Washington, Aug 10 (IANS): The majority of suicide bombers used by the Nigeria-based terror group Boko Haram are women and children, a US study has revealed.
Researchers at the Combating Terrorism Centre at West Point and Yale University analysed the 434 suicide bombings carried out by Boko Haram since 2011, and found that at least 244 of the 338 attacks in which the bomber's gender could be identified were carried out by women, CNN quoted the study as saying on Wednesday.
The Islamic State-affiliated insurgent group has sent 80 women to their deaths in 2017 alone.
Boko Haram's use of women as bombers increased following the abduction of 276 female students aged between 16 and 18 from their school dormitories in Chibok in April 2014, according to the study.

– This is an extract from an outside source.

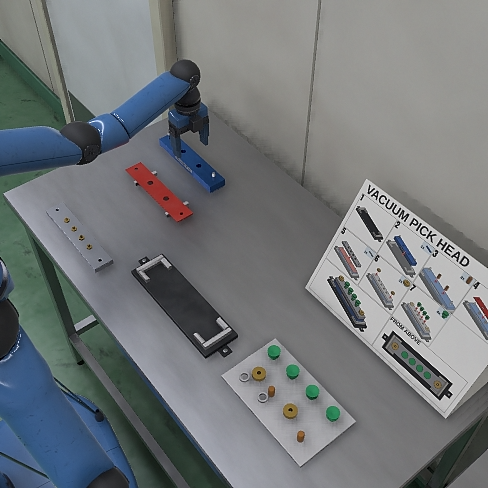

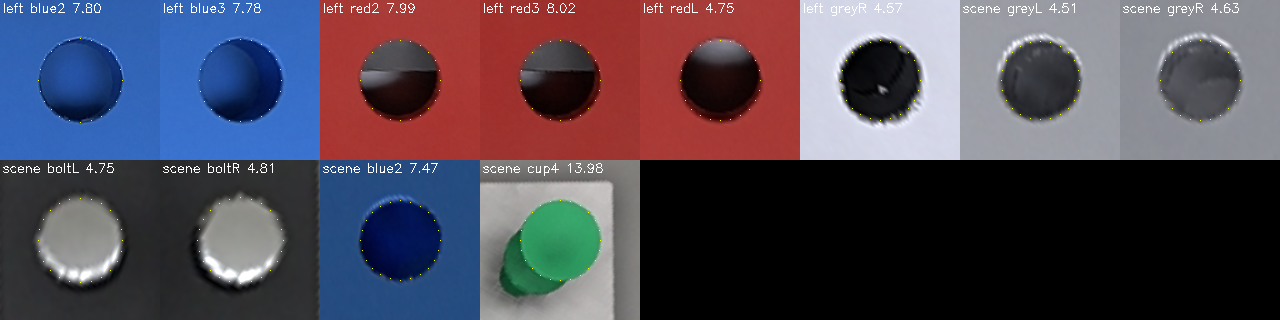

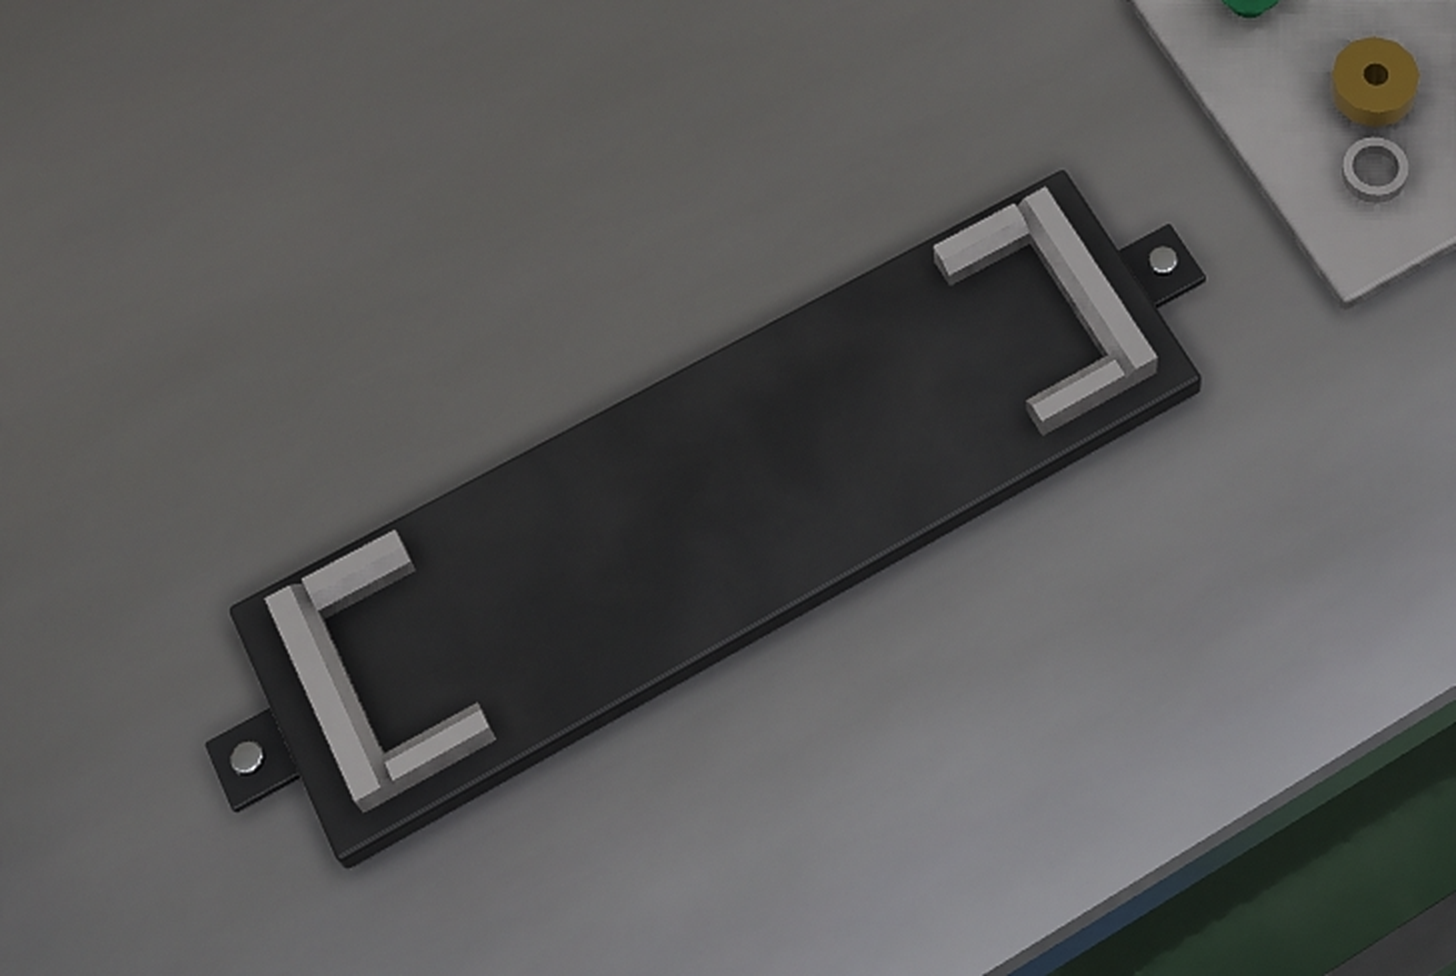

"Almost immediately after the Chibok kidnappings ... Boko Haram's use of women suicide bombers skyrocketed," said Jason Warner, assistant professor at the Combating Terrorism Centre at West Point, the US' elite military academy.
Of the 134 suicide bombers whose age could be determined, 60 per cent were teenagers or children. The youngest suicide bomber identified to date was just seven years old.
Ellen Chapin, a Yale-based researcher who worked on the report, told CNN the militant group "deployed 42 teenage girls and 23 little girls (12 years old and under), compared to 11 teenage boys and five little boys".
The group's reign of terror has left an estimated 35,000 dead over the last six years.